Dennoch gibt es – noch – keinen Grund, seinen Rücktritt zu fordern. Leider. Er ist unsympathisch, und es würde viel Spaß machen, und man möchte so gern auf der Seite der Opposition stehen.

Aber er ist demokratisch gewählt worden, und die Rechtmäßigkeit dieser Wahl wurde weder von internationalen Beobachtern noch von Bürgerrechtlern vor Ort in Zweifel gezogen. Bisher gibt es keine Anzeichen dafür, dass er nicht bereit ist, nach Ablauf der Legislaturperiode erneut demokratische Wahlen zuzulassen. Darin unterscheidet er sich von Husni Mubarak. Es gibt in Ägypten übrigens sogar ein juristisches Verfahren für eine Amtsenthebung. Und Mursi hat nicht versucht, das auszuhebeln.

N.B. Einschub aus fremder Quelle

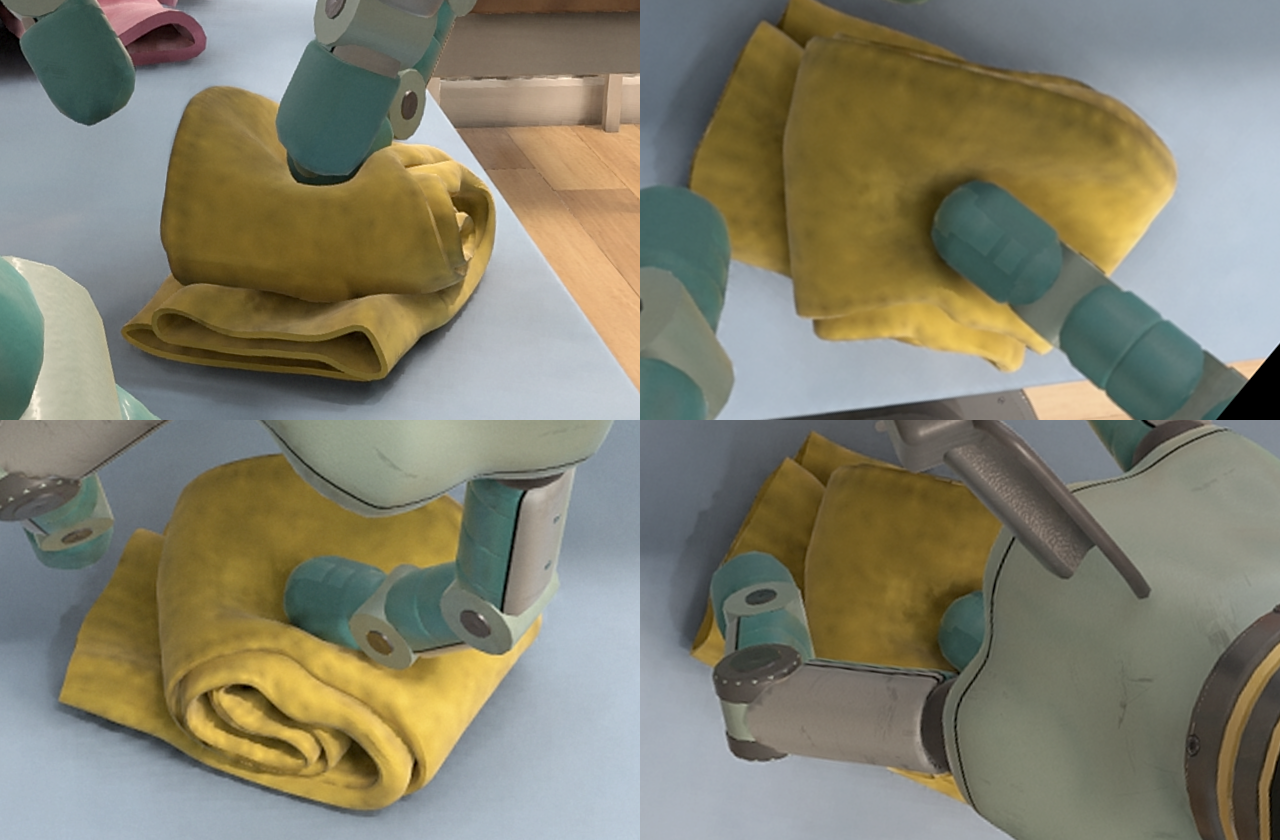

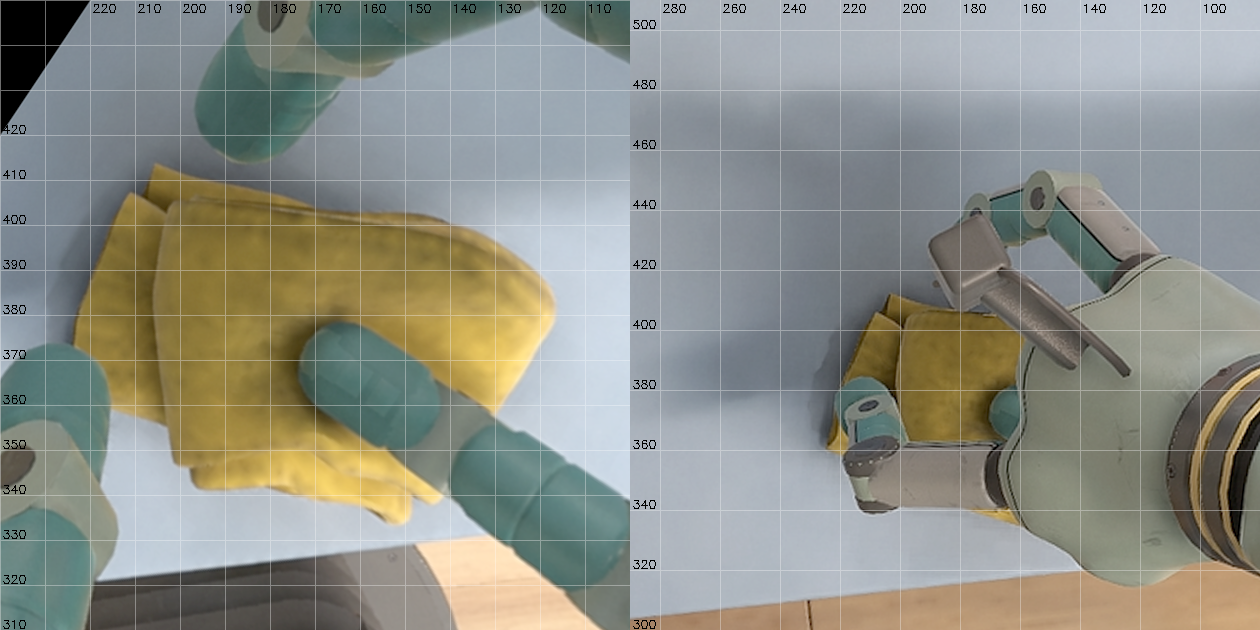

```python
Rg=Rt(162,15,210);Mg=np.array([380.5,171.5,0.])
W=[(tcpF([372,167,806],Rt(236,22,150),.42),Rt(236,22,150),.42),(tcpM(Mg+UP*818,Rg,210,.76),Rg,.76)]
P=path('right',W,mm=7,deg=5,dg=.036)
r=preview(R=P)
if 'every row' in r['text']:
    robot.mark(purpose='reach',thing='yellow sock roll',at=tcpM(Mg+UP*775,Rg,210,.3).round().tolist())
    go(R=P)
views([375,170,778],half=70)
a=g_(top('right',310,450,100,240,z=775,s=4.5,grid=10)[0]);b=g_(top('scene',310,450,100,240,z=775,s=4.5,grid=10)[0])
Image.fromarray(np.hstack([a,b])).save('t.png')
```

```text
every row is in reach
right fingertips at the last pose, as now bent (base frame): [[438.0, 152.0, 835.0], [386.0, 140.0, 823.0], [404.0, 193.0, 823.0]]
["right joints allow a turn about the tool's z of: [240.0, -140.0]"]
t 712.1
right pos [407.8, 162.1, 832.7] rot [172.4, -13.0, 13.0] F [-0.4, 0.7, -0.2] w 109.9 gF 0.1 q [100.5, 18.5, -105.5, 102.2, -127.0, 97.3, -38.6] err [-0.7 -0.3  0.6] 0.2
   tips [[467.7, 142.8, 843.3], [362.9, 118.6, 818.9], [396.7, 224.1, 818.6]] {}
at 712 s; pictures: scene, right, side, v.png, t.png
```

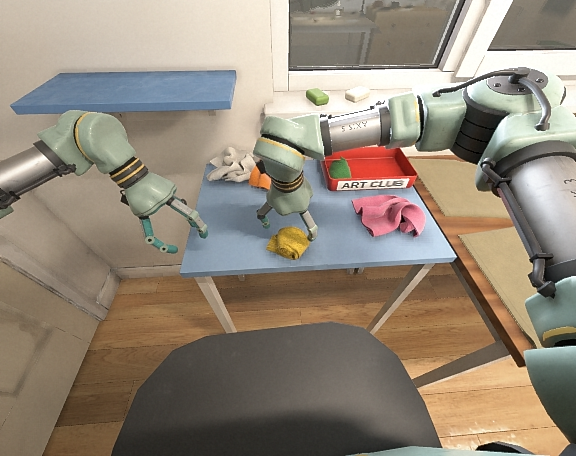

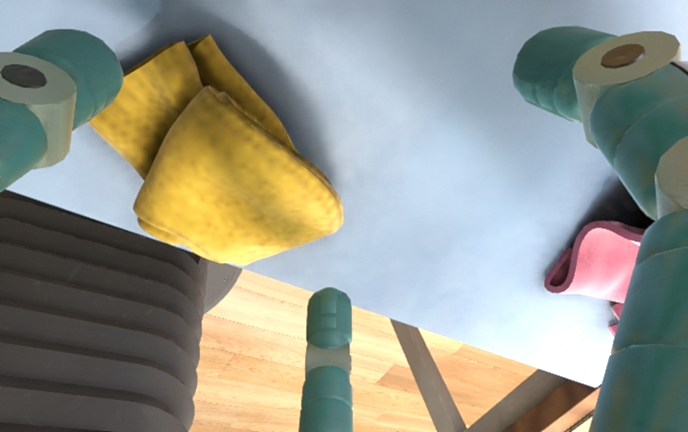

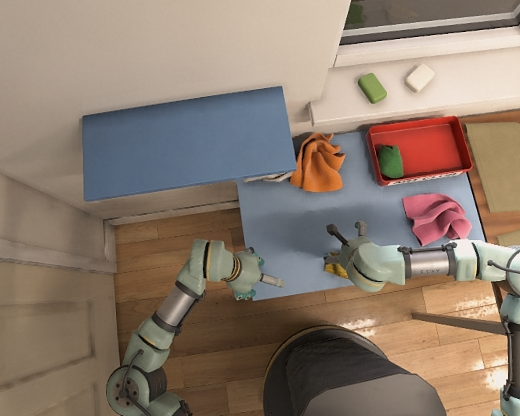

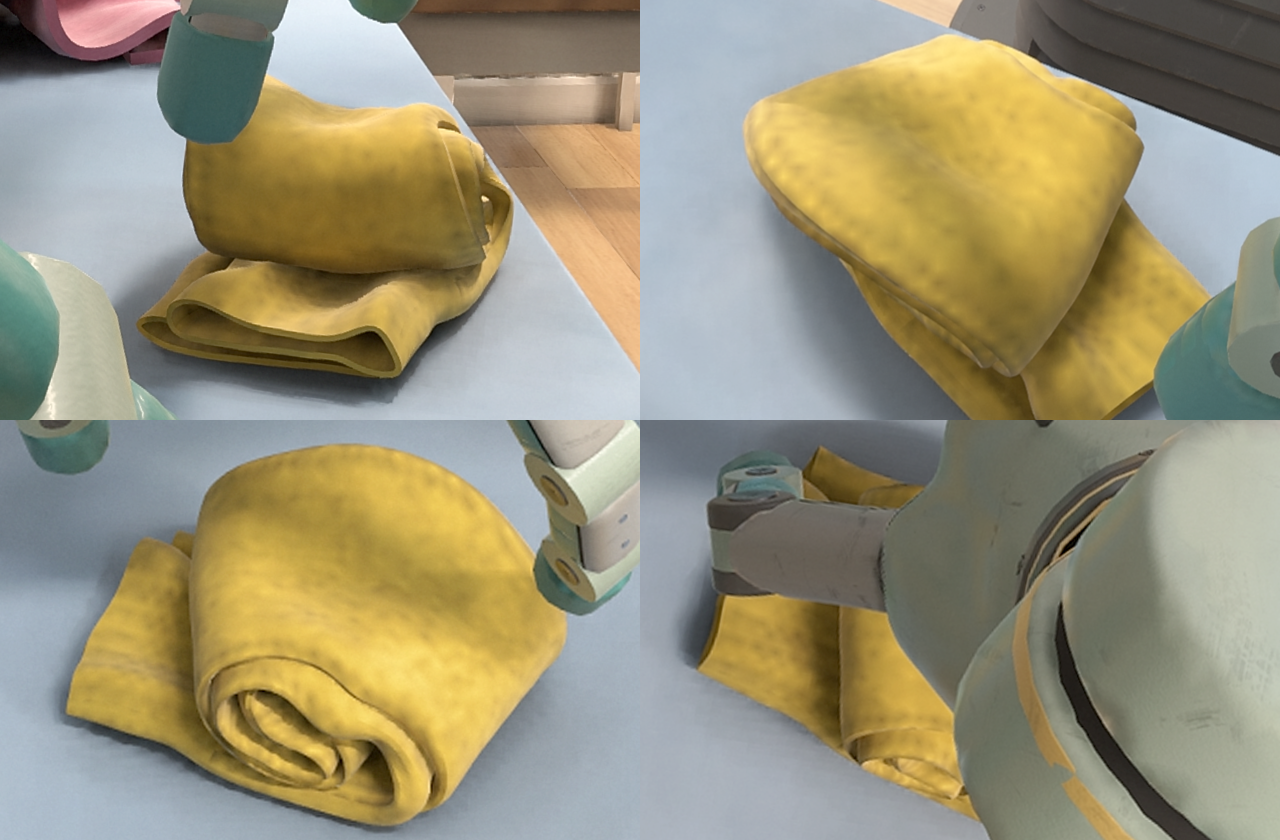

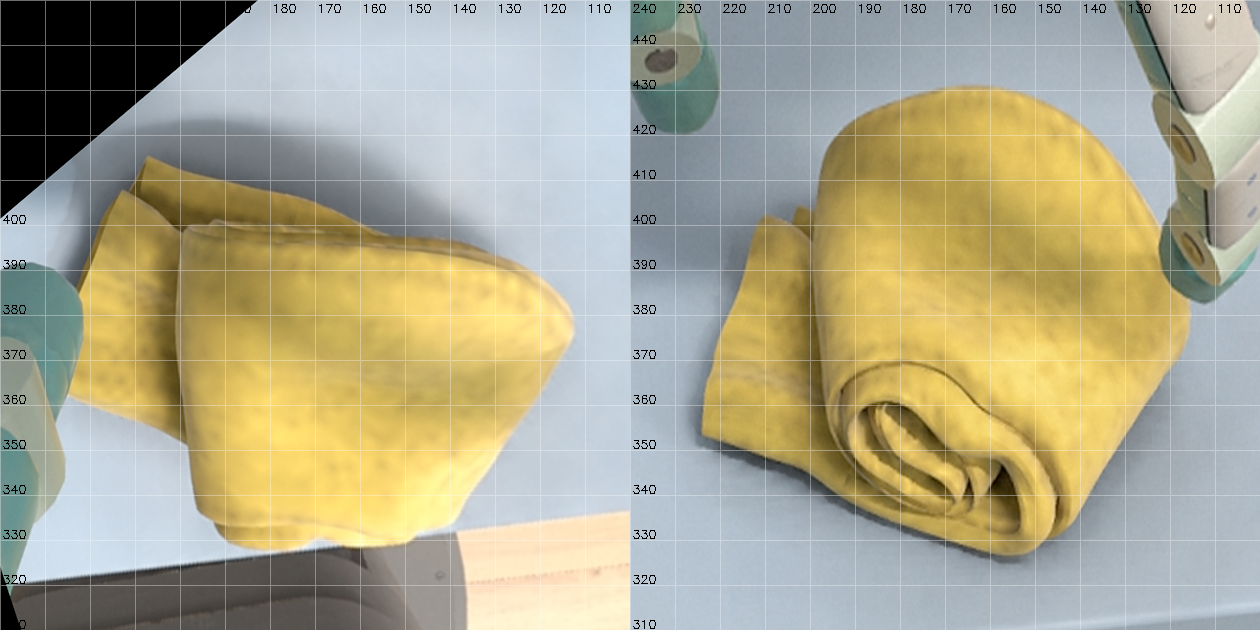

Viele Leute, darunter auch ich, finden es sehr schade, dass ein Islamist und nicht ein säkularer Bürgerrechtler zum Präsidenten von Ägypten gewählt worden ist. Aber die Mehrheit wollte das so. So ist das in einer Demokratie. Manchmal verliert man.

Man kann nicht eine Rücktrittsforderung mit mangelndem Respekt eines Amtsinhabers vor demokratischen Institutionen begründen, wenn man diesen Respekt nicht auch selber zeigt. Wie hätte die Opposition es denn gern? Möchte sie Neuwahlen erzwingen, notfalls wieder und wieder – bis endlich ein Kandidat gewählt wird, der ihr gefällt? Vielleicht wäre das gut für Ägypten. Aber mit Demokratie hätte es nichts zu tun.

Wenig hilfreich ist derzeit allerdings auch die Berichterstattung einiger ausländischer, darunter deutscher Medien. Es wäre nett, wenn das Geschwätz von einem angeblich drohenden Bürgerkrieg aufhörte. Mit einem Bürgerkrieg hat das, was derzeit in Ägypten passiert, ebenso wenig zu tun wie das, was sich in der Türkei abspielt. Wo ebenfalls von „bürgerkriegsähnlichen“ Zuständen die Rede war.

Das ist alles Unfug. In einem Bürgerkrieg muss die Opposition über ein nennenswertes Waffenarsenal verfügen – sei es, weil sie einen Teil des Militärs auf ihrer Seite hat, sei es, weil sie aus dem Ausland unterstützt wird. Beides ist weder in Ägypten noch in der Türkei der Fall. Wer von einem Bürgerkrieg faselt, erweckt – möglicherweise sogar ungewollt – den Eindruck, es herrsche Waffengleichheit zwischen Regierung und Opposition. Davon kann keine Rede sein.